Using Protocol Rules in Bindings

Using Protocol Rules in Bindings

You can use the Rule property in each event binding's Source property bag to further refine conditions in which a sink is notified of an event. These rules are made up of protocol conditions that must match the protocol commands that are sent when the message (or the appropriate header) is submitted to the bound sink that will be notified. The conditions themselves are case-insensitive patterns, and can include * wildcards. The format of each rule is as follows:

<command> = <pattern>

You can have multiple conditions in a single rule, separated by semicolons:

<command1>=<pattern>;<command2>=<pattern2>

SMTP Binding Rules

For sinks bound to SMTP OnArrival events, you can define rules that must match the EHLO, MAIL FROM, or RCPT TO protocol commands. If the message arrives in the pickup directory, the MAIL FROM command is derived from either the Sender message header. if present, or the From message header. The RCPT TO command comes from the To, CC and BCC headers for the message.

When creating conditions for the MAIL FROM or RCPT TO protocol commands, you match e-mail addresses. E-mail address patterns consist of two parts—a name and a host and domain:

<name pattern>[@domain pattern>]

The brackets indicate the optional host and domain portion of the address.
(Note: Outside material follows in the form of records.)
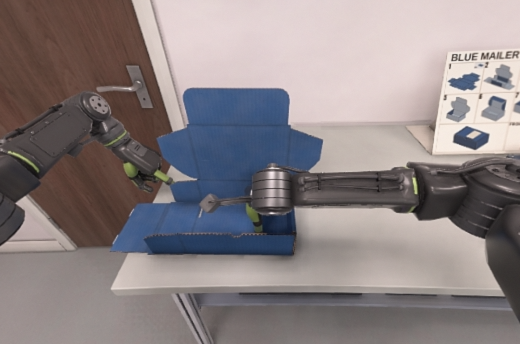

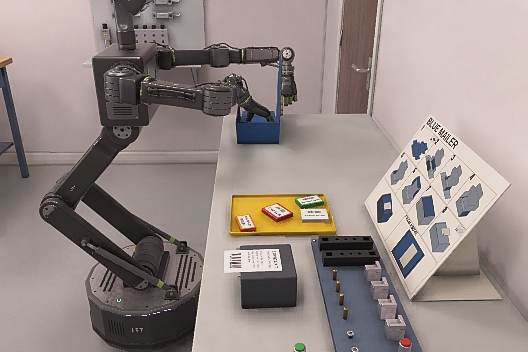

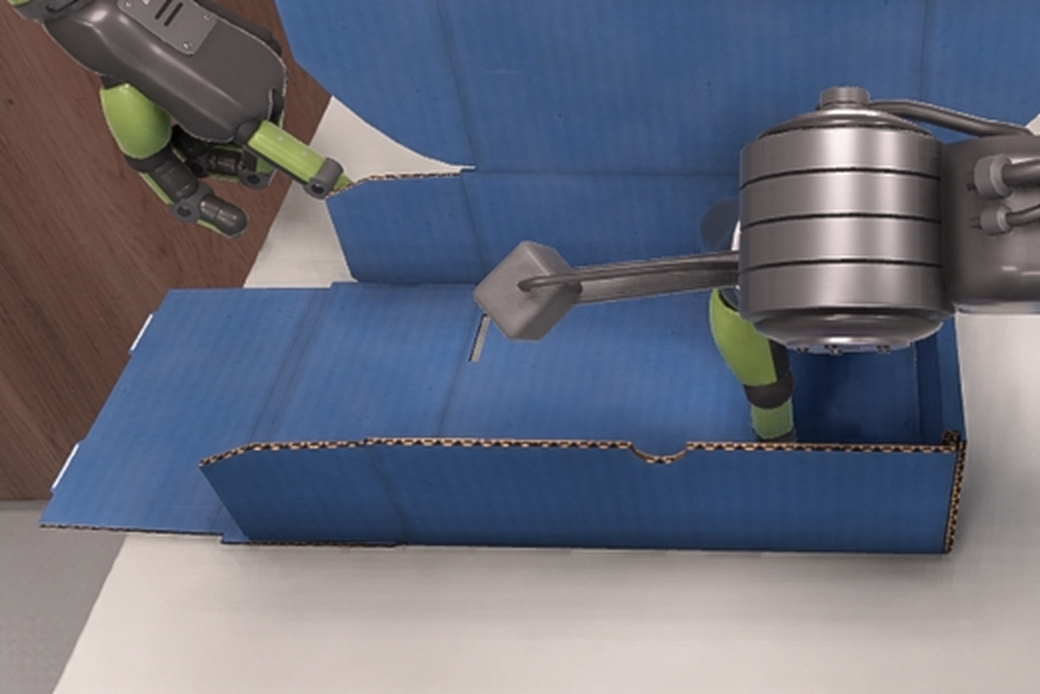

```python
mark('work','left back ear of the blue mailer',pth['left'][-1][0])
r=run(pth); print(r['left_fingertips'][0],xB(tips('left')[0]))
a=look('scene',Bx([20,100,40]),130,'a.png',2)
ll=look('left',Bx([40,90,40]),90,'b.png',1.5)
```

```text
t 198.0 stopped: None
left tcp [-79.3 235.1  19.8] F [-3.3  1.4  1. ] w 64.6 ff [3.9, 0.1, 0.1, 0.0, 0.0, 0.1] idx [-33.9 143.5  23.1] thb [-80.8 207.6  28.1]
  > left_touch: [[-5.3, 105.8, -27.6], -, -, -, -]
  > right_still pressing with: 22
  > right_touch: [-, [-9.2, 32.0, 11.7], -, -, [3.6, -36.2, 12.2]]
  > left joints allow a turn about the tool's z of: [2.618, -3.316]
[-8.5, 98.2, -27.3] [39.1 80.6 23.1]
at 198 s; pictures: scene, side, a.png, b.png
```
The name pattern conditions are structured as follows:

<name pattern> := { * | [*]<email name>[*]}

For example,

*      ' any name
*user  ' any name ending with "user"
user*  ' any name starting with "user"
*user* ' any name containing the string "user"

Domain pattern conditions are structured as follows:

<domain pattern> := [*][<domain name>]

For example,

*   ' matches any domain
example.com  ' exactly matches example.com
*example.com ' any domain that ends with example.com, including "example.com"

When creating rules for the EHLO command, only use the domain condition.

Here are some complete examples of various SMTP conditions:

MAIL FROM=*                    ' match any email address
RCPT TO=person@example.com   ' match person@example.com exactly
RCPT TO=person@*example.com  ' match person@anywhere.example.com
MAIL FROM=*person              ' match anyperson@example.com
RCPT TO=name*@*le.com   ' match <anything>@<any>.example.com
EHLO=example.com        ' match EHLO example.com
EHLO=*example.com       ' match EHLO from <any>.example.com
EHLO=*                    ' not very useful, but causes all messages to fire events.

Note that all conditions are case-insensitive. That is

mail from=user  same as MAIL from=USER same as MAIL FROM=UsEr

Multiple conditions can be set for each rule, separated by a semicolon. For example,

Mail From=*@fake.example.com;EHLO=fake.example.com;RCPT TO=Group*@*example.com

This rule runs only if:

  1. The EHLO protocol command for the transmitting client comes from the fake.example.com domain.
  2. The MAIL FROM protocol command specifies an address within the fake.example.com.
  3. One of the recipients defined with the RCPT TO protocol command is an e-mail address starting with the string "Group" and has a domain that ends with the string "example.com."

NNTP Binding Rules

For sinks bound to NNTP OnPost, OnPostEarly, and OnPostFinal events, you can define rules that must match the message's Newsgroups, subject, organization, and control mail header field values:

Newsgroups=*
Newsgroups=alt.*
Sender=*@example.com
Subject=*
Organization=*
control=*

As demonstrated earlier, you can use * wildcards for the entire newsgroup name or portions of the name. Note that the NNTP sink binding rules are not based upon protocol commands; they are based upon mail header fields present in each message.